Emily Holmes Coleman drew on her own experience to detail Marthe Gail’s post-partum psychosis, from when she is admitted to a residential mental health unit up until she feels well enough to return home again. It is a disorienting, visceral narrative that places the reader alongside Marthe as she struggles with reality in a setting where avoiding it seems an entirely reasonable thing to do.

Marthe’s admission to the ward is told in a confusion of images, jumbled sentences which jump rapidly between subject and object, baffling yet also evoking perfectly the despair and violence of her arrival.

“The keys jangled from the waists of the nurses. They rattled like silver dish pans and swung chanting high like death songs. They were brittle and ice cold and had faces of stagnant riders from the snow. They were proud, and deliciously ate their indifference.”

At some point in that passage I think the ‘they’ subject changes from the keys to the nurses, but Marthe is so completely displaced it is by no means certain.

Telling the story from Marthe’s point of view but in the third person – occasionally first person –  brilliantly conveys her rapidly shifting perspectives and slight detachment from what is happening. Trying to keep up with her means the reader struggles to keep track and maintain a viewpoint, just as Marthe does.

Here she is anticipating a visit from her seemingly supportive husband, but he does insist on her being silent/passive, which perhaps explains Marthe’s seeming ambivalence here:

“He was coming today. It would be some time before the red lights. He would come stalking in the door with his gentle hands and would smile at everything she said. He would look up from under his eyebrows and demand to know what she meant. He would have purple sandals and a crown of laurel. He would bring her a casket of roses and she would crush them on the floor. And there would be under his coat to the little snow-haired baby with clenched hands.”

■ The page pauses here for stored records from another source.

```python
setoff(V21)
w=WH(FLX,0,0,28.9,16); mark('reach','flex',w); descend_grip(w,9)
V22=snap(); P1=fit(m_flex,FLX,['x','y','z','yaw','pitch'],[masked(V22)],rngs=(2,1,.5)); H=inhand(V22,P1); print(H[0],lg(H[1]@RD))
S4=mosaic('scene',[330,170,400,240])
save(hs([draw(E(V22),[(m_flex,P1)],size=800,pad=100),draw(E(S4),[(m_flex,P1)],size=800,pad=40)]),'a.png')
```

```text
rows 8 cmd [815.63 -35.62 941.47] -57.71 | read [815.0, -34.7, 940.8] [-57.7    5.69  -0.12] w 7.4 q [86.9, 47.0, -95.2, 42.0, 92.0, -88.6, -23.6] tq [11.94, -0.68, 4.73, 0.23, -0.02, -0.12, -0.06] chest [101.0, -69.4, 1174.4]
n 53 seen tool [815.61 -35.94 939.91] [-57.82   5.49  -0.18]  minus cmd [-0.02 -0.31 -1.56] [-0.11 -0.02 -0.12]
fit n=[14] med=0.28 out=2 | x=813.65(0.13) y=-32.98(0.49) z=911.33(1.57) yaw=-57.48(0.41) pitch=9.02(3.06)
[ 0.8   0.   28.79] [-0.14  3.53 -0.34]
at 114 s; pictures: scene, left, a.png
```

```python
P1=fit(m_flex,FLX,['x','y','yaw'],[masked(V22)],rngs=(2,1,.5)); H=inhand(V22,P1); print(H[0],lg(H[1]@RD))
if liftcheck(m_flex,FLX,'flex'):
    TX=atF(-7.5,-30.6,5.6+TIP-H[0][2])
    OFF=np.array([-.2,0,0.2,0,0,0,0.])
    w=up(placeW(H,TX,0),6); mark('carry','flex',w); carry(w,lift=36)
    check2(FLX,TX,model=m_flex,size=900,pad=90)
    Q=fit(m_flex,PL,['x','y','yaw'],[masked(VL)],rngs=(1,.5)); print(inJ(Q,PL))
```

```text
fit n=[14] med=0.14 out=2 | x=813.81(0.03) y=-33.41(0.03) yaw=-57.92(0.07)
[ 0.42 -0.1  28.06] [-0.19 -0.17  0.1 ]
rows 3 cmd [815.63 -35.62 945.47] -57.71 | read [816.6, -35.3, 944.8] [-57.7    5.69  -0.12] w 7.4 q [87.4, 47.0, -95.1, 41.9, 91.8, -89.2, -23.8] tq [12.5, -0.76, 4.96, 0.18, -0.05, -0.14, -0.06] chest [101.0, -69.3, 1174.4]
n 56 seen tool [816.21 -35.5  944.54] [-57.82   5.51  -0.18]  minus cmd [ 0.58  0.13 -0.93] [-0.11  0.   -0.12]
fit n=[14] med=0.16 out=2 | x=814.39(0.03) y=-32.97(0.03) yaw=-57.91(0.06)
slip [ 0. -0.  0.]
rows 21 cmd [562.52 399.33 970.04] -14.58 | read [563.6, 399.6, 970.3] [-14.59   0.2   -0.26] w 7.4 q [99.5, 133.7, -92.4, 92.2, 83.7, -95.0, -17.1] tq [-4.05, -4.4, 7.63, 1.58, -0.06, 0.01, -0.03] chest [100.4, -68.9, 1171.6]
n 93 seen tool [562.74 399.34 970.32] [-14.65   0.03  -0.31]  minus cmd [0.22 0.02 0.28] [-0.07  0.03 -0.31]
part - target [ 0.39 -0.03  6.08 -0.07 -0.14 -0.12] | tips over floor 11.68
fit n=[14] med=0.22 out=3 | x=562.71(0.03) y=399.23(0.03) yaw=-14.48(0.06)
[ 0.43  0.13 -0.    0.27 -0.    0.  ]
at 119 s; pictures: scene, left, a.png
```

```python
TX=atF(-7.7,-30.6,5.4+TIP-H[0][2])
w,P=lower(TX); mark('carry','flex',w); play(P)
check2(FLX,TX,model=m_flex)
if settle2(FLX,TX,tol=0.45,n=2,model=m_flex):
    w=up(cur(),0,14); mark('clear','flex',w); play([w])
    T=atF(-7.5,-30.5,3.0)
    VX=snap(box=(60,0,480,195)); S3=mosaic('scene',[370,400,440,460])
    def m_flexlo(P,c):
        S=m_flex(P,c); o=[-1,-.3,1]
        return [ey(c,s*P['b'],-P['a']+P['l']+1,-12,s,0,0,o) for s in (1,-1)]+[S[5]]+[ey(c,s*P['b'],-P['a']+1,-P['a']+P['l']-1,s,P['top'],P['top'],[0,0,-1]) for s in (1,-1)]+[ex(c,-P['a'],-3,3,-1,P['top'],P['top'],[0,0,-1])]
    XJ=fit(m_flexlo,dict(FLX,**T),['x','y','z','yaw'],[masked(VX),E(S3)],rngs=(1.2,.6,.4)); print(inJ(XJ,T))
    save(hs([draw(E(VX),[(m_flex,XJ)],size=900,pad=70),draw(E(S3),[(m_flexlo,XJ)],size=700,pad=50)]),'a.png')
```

That quick shift to violence consistently – yet unpredictably – occurs with Marthe. She will be calm and seemingly content, before suddenly spiralling and lashing out.

But she is subject to violence too, including state endorsed violence. There are numerous episodes of her being restrained, bound repeatedly in strips of cloth and blankets, attacked by other patients, and also forcibly medicated. The Shutter of Snow is a very difficult read, both structurally and in terms of subject matter.

But there is humour in the novel too, particularly in interactions with the medical professionals:

“Dr Brainerd said Marthe earnestly, just because I’ve got a toxic exhaustive psychosis is that any reason why I have to be treated like a dog?

Who told you you had a toxic exhaustive psychosis? said Dr Brainerd. You think I have anyway said Marthe, and someday you’ll be rather astonished when you find out what it’s all about. I don’t think I’ll lend your husband anymore books said Dr Brainerd.”

The lack of punctuation and speech marks there is indicative of the whole book, contributing to sense of an askew narrative without becoming entirely incomprehensible. The novel steadily becomes more coherent, reflecting Marthe’s gradual recovery.

The Shutter of Snow is a fully immersive read, where you sink into Marthe’s world of institutionalised reality, delusion, dream, fantasy. It is extraordinary in how it brings Marthe’s experience to the reader. Emily Holmes Coleman is a stunning writer and on the strength of this I wish she’d written more.

“The only thing to do is to put hammers in the porridge and when there are enough hammers we shall break down the windows and all of us shall dance in the snow.” 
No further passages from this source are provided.